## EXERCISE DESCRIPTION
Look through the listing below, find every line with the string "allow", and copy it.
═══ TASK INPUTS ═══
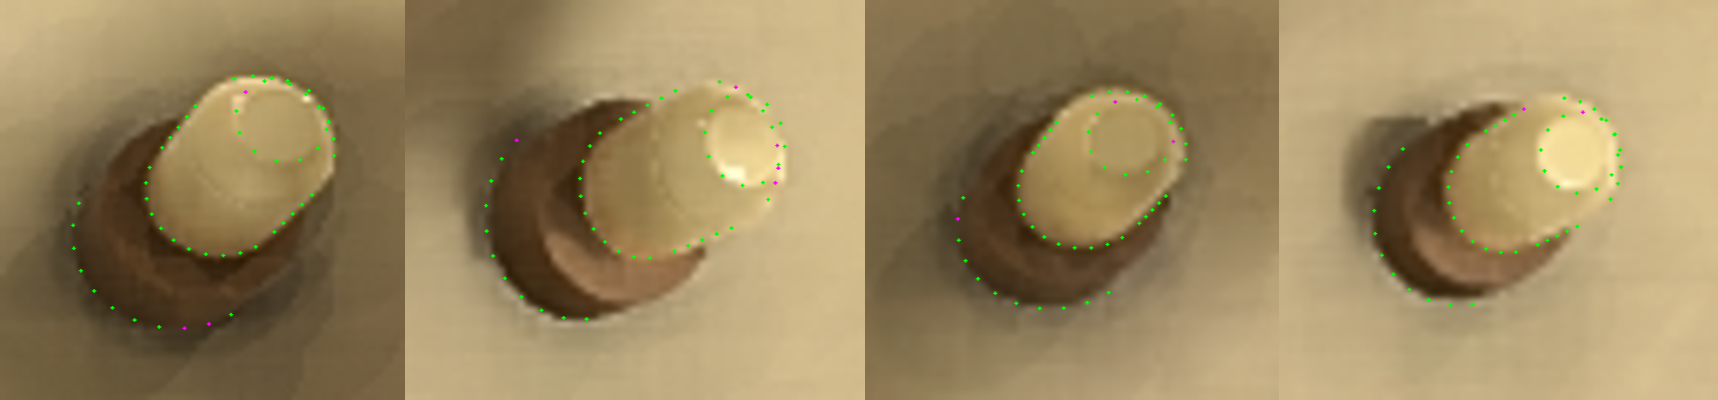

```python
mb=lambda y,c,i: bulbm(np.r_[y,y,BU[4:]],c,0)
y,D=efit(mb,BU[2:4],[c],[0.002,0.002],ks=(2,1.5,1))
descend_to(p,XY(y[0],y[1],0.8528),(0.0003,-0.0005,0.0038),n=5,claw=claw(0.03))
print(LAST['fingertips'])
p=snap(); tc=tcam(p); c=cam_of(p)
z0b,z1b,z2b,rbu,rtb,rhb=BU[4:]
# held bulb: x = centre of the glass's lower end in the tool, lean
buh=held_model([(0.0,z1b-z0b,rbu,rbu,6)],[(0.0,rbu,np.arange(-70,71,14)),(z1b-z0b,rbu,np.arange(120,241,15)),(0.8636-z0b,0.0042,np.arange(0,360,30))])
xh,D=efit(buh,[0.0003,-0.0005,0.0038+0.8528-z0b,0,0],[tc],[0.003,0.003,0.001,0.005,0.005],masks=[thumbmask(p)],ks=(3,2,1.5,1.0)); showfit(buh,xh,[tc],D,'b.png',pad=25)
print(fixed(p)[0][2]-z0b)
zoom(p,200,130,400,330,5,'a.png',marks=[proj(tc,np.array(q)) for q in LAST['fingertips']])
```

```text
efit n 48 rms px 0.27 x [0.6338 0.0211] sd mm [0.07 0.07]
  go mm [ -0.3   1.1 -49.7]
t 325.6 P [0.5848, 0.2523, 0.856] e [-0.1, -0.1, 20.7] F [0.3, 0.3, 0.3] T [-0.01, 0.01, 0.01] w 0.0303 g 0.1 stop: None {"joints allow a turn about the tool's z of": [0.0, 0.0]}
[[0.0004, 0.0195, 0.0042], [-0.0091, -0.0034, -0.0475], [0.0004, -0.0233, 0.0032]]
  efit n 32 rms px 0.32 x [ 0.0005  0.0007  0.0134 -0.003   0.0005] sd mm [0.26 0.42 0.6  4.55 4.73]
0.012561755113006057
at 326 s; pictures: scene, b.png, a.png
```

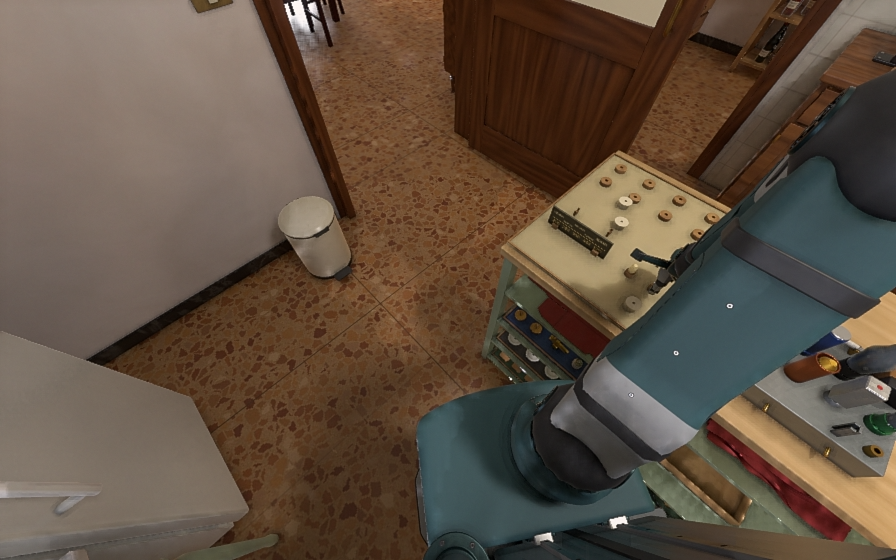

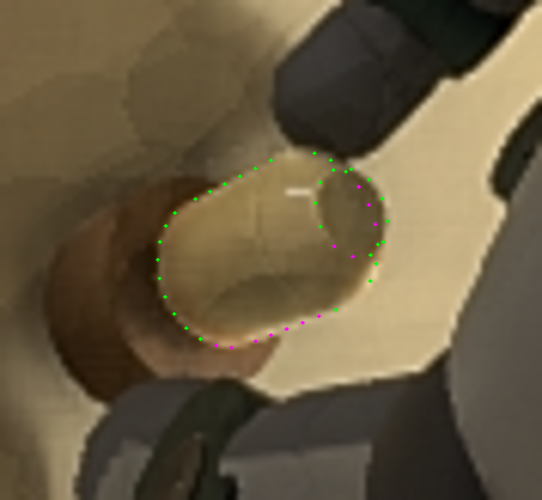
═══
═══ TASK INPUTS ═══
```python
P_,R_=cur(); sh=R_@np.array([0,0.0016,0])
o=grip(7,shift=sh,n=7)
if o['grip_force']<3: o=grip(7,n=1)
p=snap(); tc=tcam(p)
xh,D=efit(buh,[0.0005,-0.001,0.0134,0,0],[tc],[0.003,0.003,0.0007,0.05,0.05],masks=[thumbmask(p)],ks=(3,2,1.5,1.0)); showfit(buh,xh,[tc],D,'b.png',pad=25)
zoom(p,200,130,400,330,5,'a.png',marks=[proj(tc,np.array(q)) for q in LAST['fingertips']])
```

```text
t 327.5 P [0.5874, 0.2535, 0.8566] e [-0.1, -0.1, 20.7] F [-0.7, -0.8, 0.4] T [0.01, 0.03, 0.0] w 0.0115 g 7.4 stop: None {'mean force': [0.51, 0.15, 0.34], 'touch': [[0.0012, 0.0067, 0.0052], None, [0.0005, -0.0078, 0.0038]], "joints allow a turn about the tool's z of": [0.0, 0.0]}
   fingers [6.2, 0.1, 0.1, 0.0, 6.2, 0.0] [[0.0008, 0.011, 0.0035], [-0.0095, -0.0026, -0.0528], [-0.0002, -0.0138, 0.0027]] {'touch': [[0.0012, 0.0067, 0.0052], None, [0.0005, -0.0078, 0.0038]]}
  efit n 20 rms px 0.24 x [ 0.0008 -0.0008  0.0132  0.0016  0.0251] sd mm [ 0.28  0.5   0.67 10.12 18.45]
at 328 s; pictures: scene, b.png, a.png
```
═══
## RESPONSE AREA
t 325.6 P [0.5848, 0.2523, 0.856] e [-0.1, -0.1, 20.7] F [0.3, 0.3, 0.3] T [-0.01, 0.01, 0.01] w 0.0303 g 0.1 stop: None {"joints allow a turn about the tool's z of": [0.0, 0.0]}
t 327.5 P [0.5874, 0.2535, 0.8566] e [-0.1, -0.1, 20.7] F [-0.7, -0.8, 0.4] T [0.01, 0.03, 0.0] w 0.0115 g 7.4 stop: None {'mean force': [0.51, 0.15, 0.34], 'touch': [[0.0012, 0.0067, 0.0052], None, [0.0005, -0.0078, 0.0038]], "joints allow a turn about the tool's z of": [0.0, 0.0]}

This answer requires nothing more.